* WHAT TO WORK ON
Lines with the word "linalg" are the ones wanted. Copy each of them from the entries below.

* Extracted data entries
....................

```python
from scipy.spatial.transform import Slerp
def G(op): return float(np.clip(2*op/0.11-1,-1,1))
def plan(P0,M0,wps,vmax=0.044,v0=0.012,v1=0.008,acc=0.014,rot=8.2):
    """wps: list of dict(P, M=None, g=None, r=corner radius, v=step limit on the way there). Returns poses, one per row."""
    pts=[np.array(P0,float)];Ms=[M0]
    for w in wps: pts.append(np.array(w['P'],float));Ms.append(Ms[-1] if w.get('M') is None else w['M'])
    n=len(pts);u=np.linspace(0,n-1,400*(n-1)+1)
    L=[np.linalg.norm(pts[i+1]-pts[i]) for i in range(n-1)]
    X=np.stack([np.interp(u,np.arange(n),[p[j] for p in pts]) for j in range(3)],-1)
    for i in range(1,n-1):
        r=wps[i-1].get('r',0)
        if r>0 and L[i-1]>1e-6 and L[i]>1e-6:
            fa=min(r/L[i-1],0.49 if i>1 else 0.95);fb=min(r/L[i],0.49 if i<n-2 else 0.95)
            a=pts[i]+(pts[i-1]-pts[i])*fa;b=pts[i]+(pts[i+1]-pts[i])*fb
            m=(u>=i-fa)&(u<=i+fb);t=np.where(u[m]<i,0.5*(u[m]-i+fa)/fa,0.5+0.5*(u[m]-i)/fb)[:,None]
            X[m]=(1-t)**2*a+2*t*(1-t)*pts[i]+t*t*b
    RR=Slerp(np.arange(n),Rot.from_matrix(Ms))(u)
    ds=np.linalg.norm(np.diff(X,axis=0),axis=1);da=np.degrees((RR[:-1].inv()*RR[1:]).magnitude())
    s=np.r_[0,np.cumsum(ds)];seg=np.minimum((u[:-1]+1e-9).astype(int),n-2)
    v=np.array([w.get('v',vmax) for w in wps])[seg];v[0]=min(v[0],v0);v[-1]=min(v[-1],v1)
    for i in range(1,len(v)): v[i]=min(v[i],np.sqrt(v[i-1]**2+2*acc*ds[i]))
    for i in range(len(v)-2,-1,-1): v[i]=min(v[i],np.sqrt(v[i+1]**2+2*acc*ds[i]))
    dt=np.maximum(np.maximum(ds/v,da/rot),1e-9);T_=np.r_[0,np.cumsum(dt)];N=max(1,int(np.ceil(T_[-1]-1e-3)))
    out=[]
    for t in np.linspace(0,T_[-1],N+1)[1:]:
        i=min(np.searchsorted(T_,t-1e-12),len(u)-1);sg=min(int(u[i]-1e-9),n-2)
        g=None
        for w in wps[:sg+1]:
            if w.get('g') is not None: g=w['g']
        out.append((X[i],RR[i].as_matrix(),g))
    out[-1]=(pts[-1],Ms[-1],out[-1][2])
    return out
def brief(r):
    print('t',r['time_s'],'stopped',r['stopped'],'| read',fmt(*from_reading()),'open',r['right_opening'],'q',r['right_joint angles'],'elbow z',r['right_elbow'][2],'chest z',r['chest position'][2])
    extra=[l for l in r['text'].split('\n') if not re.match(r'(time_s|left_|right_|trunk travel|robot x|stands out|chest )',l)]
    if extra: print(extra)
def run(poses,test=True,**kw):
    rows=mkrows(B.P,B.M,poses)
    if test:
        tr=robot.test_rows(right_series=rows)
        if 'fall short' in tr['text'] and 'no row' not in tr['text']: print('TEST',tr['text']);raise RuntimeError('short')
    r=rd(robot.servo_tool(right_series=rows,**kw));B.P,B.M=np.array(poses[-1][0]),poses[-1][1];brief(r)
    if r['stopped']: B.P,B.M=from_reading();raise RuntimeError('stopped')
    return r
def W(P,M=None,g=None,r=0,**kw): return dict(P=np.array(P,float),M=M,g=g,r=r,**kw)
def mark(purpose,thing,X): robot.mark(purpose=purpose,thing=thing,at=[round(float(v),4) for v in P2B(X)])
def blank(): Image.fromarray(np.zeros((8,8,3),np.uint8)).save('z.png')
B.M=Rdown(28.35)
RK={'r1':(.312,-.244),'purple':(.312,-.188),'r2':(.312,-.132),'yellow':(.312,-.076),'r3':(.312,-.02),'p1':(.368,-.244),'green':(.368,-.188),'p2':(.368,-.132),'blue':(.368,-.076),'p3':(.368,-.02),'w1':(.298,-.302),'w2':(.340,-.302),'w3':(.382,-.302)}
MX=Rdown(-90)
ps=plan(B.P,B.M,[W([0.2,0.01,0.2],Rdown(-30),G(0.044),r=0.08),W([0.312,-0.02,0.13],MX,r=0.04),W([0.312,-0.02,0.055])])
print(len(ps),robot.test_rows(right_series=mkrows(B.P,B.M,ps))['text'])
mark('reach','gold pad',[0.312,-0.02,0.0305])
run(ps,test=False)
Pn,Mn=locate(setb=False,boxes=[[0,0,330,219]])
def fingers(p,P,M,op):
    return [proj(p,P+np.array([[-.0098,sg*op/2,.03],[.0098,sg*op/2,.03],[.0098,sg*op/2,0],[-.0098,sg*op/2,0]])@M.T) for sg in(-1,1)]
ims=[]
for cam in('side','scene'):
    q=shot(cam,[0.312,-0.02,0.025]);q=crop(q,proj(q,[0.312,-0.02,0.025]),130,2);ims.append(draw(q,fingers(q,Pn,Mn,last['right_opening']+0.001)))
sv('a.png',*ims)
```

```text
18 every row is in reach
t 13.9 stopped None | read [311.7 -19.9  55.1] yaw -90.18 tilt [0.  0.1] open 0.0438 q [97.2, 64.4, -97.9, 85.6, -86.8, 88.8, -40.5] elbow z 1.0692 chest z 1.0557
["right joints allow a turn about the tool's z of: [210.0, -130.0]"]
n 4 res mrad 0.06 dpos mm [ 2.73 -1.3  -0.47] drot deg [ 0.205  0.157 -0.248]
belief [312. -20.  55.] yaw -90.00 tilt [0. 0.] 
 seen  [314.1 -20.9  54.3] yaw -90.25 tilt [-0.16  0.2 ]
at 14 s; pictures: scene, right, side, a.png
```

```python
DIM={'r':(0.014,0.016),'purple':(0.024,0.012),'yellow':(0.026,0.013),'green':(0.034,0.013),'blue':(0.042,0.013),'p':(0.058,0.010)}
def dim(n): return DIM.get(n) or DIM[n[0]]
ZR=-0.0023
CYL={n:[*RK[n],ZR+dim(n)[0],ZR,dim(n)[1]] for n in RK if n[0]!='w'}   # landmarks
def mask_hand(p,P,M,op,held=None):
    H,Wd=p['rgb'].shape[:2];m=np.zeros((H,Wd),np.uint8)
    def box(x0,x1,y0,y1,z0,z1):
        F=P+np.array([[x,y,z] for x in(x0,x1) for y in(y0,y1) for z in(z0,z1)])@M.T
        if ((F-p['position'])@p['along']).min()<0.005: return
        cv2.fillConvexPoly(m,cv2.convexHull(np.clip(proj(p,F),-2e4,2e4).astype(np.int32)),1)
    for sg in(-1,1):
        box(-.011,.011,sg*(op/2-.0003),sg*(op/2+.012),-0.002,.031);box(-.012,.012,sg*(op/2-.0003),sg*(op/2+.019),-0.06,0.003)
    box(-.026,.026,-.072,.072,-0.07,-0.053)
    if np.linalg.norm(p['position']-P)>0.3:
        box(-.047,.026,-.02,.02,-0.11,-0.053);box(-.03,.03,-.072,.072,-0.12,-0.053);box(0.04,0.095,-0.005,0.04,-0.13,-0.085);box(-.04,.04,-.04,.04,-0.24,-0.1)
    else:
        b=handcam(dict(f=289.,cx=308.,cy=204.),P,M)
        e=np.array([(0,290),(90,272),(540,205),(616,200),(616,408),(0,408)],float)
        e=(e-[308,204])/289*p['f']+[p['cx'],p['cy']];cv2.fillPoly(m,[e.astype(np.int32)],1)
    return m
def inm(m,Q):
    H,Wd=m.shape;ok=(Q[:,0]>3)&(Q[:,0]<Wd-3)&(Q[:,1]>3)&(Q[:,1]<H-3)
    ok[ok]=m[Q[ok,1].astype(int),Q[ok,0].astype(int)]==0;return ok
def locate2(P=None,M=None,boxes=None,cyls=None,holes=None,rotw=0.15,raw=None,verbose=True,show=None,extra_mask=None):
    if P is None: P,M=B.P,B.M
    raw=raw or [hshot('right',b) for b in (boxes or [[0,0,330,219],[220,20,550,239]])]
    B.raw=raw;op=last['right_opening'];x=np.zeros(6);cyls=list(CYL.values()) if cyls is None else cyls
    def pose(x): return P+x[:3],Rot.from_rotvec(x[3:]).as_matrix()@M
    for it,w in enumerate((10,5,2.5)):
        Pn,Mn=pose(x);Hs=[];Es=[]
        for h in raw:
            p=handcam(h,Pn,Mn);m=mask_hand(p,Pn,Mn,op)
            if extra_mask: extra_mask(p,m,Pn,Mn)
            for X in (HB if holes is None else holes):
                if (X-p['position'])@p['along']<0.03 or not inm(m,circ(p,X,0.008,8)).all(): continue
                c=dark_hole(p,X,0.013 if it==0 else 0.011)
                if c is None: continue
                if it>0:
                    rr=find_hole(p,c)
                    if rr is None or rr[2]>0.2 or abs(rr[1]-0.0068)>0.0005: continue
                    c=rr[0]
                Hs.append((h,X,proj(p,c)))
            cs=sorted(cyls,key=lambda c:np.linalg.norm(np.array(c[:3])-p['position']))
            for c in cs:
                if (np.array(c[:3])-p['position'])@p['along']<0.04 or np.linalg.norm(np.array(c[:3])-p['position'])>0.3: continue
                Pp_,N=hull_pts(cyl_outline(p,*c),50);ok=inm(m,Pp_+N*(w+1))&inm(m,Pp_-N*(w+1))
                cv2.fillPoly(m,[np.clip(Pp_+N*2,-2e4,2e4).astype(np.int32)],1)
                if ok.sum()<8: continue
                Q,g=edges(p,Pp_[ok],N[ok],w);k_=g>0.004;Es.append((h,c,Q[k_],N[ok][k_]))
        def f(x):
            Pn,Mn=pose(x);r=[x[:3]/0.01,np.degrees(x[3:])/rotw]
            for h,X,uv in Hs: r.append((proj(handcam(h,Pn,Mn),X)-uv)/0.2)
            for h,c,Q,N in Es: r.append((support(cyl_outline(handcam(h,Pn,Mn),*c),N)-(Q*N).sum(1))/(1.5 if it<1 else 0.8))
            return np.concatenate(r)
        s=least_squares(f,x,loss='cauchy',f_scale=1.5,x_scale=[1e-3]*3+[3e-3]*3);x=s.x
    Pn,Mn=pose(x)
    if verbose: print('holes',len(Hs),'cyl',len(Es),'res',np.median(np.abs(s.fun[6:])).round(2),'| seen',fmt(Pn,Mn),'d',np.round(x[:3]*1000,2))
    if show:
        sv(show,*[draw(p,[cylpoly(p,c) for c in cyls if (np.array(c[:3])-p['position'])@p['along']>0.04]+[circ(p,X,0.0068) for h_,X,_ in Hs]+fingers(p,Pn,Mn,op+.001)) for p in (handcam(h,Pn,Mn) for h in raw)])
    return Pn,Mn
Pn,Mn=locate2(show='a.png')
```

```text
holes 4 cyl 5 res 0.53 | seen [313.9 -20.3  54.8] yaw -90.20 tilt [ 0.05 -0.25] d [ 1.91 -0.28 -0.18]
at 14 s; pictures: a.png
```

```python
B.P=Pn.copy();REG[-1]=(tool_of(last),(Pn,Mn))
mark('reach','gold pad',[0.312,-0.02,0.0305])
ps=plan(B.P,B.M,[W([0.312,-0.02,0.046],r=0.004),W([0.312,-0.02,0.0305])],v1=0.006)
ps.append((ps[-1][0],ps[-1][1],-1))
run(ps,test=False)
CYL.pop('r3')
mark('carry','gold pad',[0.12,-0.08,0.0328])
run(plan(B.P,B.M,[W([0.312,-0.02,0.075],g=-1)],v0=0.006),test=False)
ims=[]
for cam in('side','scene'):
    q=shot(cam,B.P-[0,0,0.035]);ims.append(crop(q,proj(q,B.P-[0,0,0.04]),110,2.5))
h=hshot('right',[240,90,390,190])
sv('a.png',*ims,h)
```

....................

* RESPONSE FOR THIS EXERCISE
    L=[np.linalg.norm(pts[i+1]-pts[i]) for i in range(n-1)]
    ds=np.linalg.norm(np.diff(X,axis=0),axis=1);da=np.degrees((RR[:-1].inv()*RR[1:]).magnitude())
    if np.linalg.norm(p['position']-P)>0.3:
            cs=sorted(cyls,key=lambda c:np.linalg.norm(np.array(c[:3])-p['position']))
                if (np.array(c[:3])-p['position'])@p['along']<0.04 or np.linalg.norm(np.array(c[:3])-p['position'])>0.3: continue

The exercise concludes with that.